Angular modules have a config phase, that runs before the app is bootstrapped. During that phase you can only inject constants or providers. You cannot inject a service or a value:

  angular.module('app', [])
    .config(function(Constant, Provider) {
      // ...
    })
    .controller(function(Service, Value, ...) {
    })
  ;

Constants and values can't inject dependencies. Thus, they are simpler to define:

angular.module('app', [])
  .constant('PI', Math.PI)
  .value('Temperature', 27.5)

In most cases, there's no real justification for using a value over a constant. The main advantage I found, is that you can override it in tests, in order to mock it.

Why not factory?

To understand why you never need to use a factory, you need to know how the injector instantiates our services.

For a service, it's something like this:

service = new Service(dependency1, dependency2, ...)

For a factory, it's something like this:

factory = Factory(dependency1, dependency2, ...)

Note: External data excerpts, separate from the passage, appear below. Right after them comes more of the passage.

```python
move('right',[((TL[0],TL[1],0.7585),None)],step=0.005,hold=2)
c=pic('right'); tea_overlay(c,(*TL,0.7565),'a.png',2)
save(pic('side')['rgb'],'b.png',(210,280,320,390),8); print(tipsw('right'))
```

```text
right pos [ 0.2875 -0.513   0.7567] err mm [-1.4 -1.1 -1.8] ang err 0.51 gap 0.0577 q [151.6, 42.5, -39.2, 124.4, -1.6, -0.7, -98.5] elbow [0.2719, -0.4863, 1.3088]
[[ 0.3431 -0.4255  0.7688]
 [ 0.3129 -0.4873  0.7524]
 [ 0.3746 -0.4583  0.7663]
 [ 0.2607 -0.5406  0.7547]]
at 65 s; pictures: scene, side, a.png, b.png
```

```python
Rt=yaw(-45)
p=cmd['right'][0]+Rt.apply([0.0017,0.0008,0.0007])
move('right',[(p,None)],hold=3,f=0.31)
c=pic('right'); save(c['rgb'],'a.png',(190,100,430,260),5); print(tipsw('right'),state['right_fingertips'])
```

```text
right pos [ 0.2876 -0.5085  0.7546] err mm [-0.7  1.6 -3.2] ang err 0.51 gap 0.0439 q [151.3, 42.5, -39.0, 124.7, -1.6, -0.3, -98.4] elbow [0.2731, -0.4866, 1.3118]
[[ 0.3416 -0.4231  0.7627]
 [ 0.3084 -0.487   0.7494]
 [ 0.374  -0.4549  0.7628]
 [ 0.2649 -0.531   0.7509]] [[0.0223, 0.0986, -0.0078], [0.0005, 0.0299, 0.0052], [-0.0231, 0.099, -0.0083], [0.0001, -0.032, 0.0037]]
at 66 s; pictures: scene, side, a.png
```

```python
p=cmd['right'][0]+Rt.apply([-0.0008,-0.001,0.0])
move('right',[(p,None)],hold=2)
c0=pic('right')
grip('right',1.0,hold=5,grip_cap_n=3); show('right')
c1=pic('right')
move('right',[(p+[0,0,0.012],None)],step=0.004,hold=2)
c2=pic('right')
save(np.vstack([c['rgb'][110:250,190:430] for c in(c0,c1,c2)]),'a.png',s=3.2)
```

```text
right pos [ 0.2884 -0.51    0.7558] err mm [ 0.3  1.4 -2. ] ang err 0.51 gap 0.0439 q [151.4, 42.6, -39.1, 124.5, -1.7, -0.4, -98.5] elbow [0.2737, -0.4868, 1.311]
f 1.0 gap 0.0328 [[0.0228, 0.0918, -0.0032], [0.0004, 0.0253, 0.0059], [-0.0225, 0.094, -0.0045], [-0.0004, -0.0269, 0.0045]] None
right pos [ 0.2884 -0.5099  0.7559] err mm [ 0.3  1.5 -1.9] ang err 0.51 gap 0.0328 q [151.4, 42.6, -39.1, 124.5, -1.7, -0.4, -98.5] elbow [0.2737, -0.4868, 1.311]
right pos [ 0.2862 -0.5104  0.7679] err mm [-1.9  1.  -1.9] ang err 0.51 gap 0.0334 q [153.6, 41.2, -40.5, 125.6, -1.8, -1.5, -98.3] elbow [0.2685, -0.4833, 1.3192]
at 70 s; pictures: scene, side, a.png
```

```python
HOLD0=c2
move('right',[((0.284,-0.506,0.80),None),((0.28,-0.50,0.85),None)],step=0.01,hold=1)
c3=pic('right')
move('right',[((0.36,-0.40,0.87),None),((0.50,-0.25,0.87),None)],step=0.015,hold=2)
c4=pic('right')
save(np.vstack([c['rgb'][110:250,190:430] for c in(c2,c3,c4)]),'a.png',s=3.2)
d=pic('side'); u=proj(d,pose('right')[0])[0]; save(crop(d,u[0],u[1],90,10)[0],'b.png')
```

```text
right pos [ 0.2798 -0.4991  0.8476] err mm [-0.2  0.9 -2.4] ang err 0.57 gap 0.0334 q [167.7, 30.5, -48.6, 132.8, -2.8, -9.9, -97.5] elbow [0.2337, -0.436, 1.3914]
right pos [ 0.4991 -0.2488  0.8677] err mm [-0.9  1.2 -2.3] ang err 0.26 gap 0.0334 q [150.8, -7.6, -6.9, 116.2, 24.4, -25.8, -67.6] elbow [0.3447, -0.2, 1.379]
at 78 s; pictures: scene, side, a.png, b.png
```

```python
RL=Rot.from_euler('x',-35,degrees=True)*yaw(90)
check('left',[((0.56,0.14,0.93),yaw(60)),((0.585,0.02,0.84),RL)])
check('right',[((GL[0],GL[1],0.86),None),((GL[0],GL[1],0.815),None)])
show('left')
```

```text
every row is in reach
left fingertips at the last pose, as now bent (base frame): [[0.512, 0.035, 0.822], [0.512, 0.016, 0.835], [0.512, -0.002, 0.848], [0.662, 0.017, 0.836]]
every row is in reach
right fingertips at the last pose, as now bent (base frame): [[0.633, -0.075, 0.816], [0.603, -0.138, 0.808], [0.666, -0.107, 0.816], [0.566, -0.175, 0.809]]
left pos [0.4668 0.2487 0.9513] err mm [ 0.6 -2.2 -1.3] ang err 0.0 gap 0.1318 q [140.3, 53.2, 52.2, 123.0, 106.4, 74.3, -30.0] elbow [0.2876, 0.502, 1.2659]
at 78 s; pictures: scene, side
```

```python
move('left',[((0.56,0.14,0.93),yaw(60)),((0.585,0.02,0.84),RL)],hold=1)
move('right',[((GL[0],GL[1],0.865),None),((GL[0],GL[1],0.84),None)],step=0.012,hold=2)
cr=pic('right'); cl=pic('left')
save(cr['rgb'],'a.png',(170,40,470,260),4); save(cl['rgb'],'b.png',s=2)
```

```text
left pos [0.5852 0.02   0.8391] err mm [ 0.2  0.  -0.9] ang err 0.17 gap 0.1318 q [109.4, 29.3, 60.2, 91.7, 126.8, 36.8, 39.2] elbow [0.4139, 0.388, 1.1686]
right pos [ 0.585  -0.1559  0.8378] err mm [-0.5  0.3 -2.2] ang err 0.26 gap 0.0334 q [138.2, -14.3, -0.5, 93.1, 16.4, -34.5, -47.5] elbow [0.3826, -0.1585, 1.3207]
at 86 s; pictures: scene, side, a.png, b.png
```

In Javascript a constructor function can ignore the fact that it was called with new operator, and act as a regular function, returning whatever it likes. For example:

function Service() {
  return { value: 3 };
}
var service = new Service();
// service.value === 3;

function AnotherService() {
  this.value = 3;
}
var anotherService = new AnotherService();
// anotherService.value === 3;

However, if it hasn't been called with new, you can't use it as a constructor, but you have to return a value. For example:

function Factory() {
  this.value = 3;
}
factory = Factory();
// factory === undefined;

Thus, you can replace all your factories with services, and everything will work the same way, but not the other way around.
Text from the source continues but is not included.